I can buy a game on Kickstarter and usually make ~$70 each. Most of the time this is painfully stupid easy, but not always. I have stuff I need to sort, inventory, package, and such. But some companies don't make you do that. The months leading up to Christmas's I could sell 0-5 per day (normally 2-3).

This still requires know how and knowing the market. It's called arbitrage. Not everyone has the time or opportunity to do so. It's mainly because its actually difficult to do this and support yourself ONLY on this. And thus it tends to get relegated to spare time. This also puts cognitive biases into play. All of it is "free money". Consider if you were doing this 9-5 and you HAD to rely on that income to eat/live. It would start becoming fairly clear this job isn't all that easy once the low hanging fruit has been picked.


Money makes money, that is what money does. Companies make money, that is what they do. Investing in something that makes money, makes money. It is painfully stupidly easy. It is such a con (in the US) that investment income is taxed lower than actual work income.
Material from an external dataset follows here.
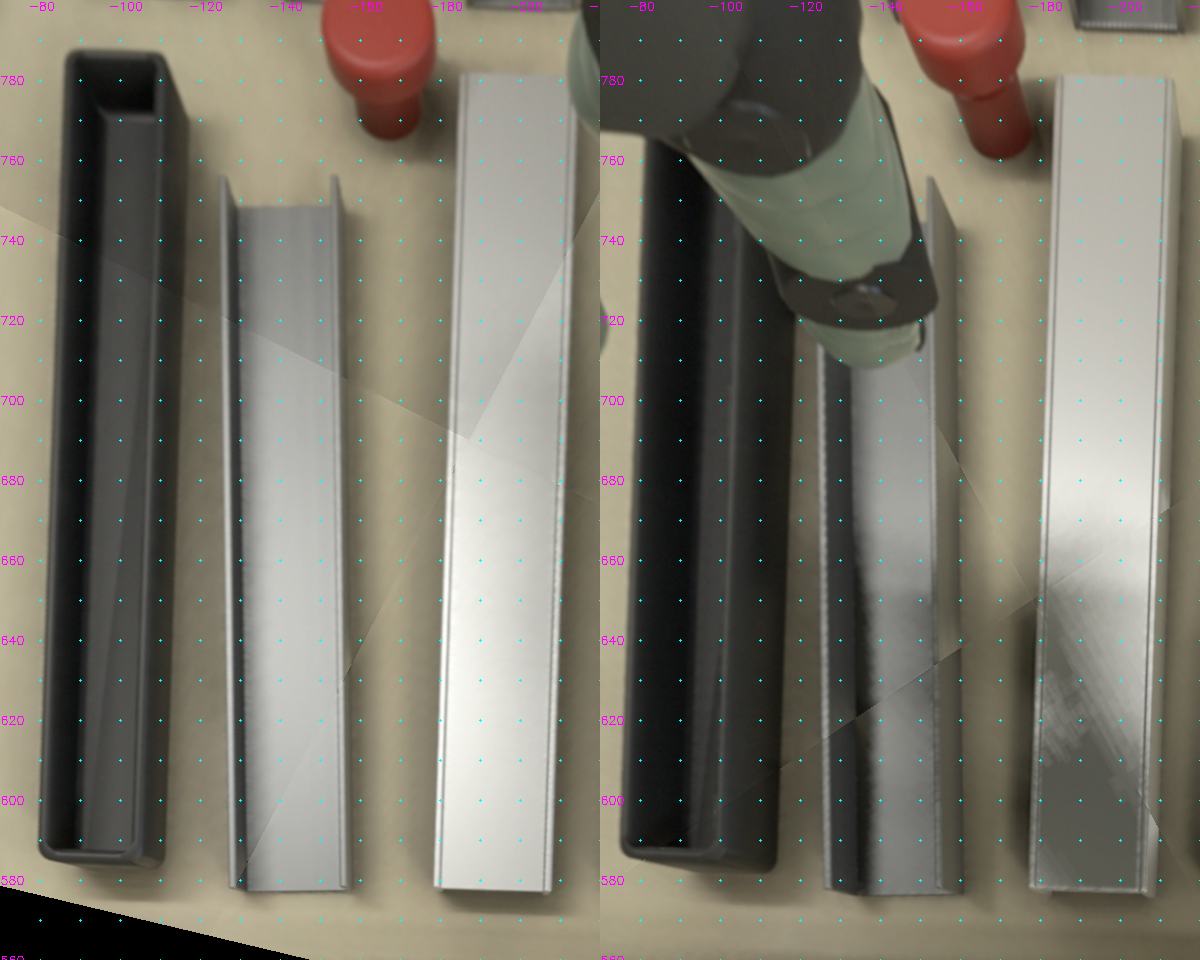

No significant group of idiots ever would choose to not invest in a profitable company because it was taxed at the rate of working . . . the idea defies logic.

Q: Who would not invest in Amazon if the profits were taxed like that of the income of a plumber (at a macro level)?
A: No one with two brain cells to rub together (at a macro level).

This could easily lead to politics so I'll be fairly brief. Many taxes or tax breaks are used as incentives. If the government (or society) wants you to do something they can use taxes to push in one direction or another. Investment (in general) was something the government wanted to incentivize and thus the taxes for that were lowered (back when it was initially done). Any more detailed look here and how this has changed in more modern time runs REALLY hard into that political wall so we probably shouldn't go there. Takeaway is that the amount income is taxed is unrelated to the effort required to produce said income.